Here’s why: First of all, the price of oil is not set on the domestic market, but on the world market. Eliminating artificial barriers to free trade, such as the oil export ban allows the U.S. to trade freely with our allies, which opens new markets and boosts the economy.
Allowing American crude oil to reach both domestic and international demand is critical to making the American economy more competitive. On the other hand, trying to artificially cap exports will hurt American independent producers, who drill 95 percent of U.S. wells. It will end up shutting in production and shutting down development. This will in turn stunt the amazing job creation and vast economic stimulus brought to communities around the nation.
Furthermore, the kind of oil that is produced from the many active shale formations is a light, sweet variety of crude oil.

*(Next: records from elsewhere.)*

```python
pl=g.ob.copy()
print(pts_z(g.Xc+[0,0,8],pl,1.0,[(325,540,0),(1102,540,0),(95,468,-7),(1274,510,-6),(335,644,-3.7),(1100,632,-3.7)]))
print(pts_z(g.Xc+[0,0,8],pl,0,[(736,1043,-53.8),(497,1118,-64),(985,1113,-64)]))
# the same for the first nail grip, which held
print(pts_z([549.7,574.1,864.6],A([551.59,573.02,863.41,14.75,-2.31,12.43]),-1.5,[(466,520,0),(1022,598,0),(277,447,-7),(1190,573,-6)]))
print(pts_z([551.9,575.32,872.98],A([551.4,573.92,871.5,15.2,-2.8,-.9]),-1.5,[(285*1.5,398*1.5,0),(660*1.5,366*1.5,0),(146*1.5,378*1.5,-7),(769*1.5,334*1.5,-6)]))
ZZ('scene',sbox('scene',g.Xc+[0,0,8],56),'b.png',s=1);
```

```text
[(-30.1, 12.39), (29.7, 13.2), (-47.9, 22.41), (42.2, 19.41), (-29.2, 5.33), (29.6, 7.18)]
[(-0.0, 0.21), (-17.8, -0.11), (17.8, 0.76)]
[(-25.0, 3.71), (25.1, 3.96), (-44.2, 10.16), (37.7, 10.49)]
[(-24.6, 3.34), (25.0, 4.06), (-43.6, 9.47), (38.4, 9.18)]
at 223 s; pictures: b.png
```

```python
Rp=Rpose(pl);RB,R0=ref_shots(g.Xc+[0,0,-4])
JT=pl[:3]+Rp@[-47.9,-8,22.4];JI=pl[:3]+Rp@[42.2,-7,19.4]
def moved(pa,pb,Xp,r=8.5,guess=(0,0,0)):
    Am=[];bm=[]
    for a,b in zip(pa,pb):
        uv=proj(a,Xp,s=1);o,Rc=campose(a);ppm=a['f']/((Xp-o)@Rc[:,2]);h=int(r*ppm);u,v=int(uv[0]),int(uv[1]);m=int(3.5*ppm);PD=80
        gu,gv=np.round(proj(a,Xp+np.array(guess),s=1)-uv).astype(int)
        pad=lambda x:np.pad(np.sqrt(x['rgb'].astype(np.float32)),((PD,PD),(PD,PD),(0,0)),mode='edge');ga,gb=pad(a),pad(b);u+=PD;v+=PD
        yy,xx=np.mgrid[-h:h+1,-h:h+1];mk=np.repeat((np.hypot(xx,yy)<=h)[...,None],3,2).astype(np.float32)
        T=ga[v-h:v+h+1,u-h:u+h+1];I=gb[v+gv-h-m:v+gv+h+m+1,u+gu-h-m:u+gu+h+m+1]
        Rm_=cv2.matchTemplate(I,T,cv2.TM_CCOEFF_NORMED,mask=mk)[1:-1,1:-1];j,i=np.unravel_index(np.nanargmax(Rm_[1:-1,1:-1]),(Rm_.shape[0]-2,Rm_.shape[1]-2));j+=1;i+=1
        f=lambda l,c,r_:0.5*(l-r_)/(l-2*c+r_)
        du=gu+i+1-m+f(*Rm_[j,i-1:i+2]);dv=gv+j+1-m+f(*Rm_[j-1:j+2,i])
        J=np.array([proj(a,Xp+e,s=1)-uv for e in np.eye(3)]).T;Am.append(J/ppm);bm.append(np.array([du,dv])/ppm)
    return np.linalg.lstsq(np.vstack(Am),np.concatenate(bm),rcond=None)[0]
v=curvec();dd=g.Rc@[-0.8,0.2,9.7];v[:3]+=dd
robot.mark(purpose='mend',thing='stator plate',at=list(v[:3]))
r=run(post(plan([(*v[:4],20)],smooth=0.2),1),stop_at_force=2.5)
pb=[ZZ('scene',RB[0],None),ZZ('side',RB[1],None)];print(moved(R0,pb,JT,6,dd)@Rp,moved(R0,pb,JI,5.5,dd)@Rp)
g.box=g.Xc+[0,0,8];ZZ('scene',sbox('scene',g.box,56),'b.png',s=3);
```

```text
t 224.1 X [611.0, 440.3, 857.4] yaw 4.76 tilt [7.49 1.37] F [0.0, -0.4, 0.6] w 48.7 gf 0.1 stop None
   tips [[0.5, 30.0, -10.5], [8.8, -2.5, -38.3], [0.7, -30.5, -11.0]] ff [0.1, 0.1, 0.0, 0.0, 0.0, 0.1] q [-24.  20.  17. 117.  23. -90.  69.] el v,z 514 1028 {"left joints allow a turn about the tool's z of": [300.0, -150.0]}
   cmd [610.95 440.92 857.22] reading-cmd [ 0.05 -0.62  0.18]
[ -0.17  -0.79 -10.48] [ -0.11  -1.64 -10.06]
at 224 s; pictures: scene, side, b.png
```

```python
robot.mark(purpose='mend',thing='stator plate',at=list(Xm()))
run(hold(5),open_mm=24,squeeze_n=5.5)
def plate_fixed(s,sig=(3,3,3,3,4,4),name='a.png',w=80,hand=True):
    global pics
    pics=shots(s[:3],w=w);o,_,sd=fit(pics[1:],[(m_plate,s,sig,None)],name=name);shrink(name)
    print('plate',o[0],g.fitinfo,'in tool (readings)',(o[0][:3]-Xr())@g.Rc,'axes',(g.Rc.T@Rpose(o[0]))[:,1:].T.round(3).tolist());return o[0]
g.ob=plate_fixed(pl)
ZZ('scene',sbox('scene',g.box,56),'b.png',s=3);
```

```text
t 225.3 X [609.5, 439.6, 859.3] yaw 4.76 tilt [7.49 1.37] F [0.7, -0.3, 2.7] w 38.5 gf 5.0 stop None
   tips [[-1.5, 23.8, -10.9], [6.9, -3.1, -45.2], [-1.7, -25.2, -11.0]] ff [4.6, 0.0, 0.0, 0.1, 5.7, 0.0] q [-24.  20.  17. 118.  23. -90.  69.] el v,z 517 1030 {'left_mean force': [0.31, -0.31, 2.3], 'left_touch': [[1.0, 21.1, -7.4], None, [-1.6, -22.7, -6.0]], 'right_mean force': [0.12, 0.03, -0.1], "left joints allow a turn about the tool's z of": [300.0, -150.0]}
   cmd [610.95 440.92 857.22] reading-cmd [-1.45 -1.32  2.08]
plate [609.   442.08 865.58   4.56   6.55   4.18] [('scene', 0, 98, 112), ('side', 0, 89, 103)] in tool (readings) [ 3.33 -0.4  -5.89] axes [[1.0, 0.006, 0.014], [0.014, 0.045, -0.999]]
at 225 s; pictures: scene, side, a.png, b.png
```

The U.S. Gulf Coast refineries, built before the era of abundant shale oil, were engineered to handle a heavier, sourer variety of crude, the kind of crude the U.S. imports from Canada, Latin America, and Saudi Arabia. Giving oil producers the opportunity to sell their lighter, sweeter crude to buyers on both the domestic and international market makes the most economic sense, as there is strong international demand for U.S. light, sweet crude.
This is an oil era of abundance and opportunity. That’s why it’s time to revisit and repeal the crude export ban. That’s why, in the words of Department of Energy Secretary Ernest Moniz it’s a perfect example of a host of issues that “deserve some new analysis and examination in the context of what is now an energy world that is no longer like the 1970s.” Allowing for a freer oil market will boost American job creation, grow our economy, and secure our energy future.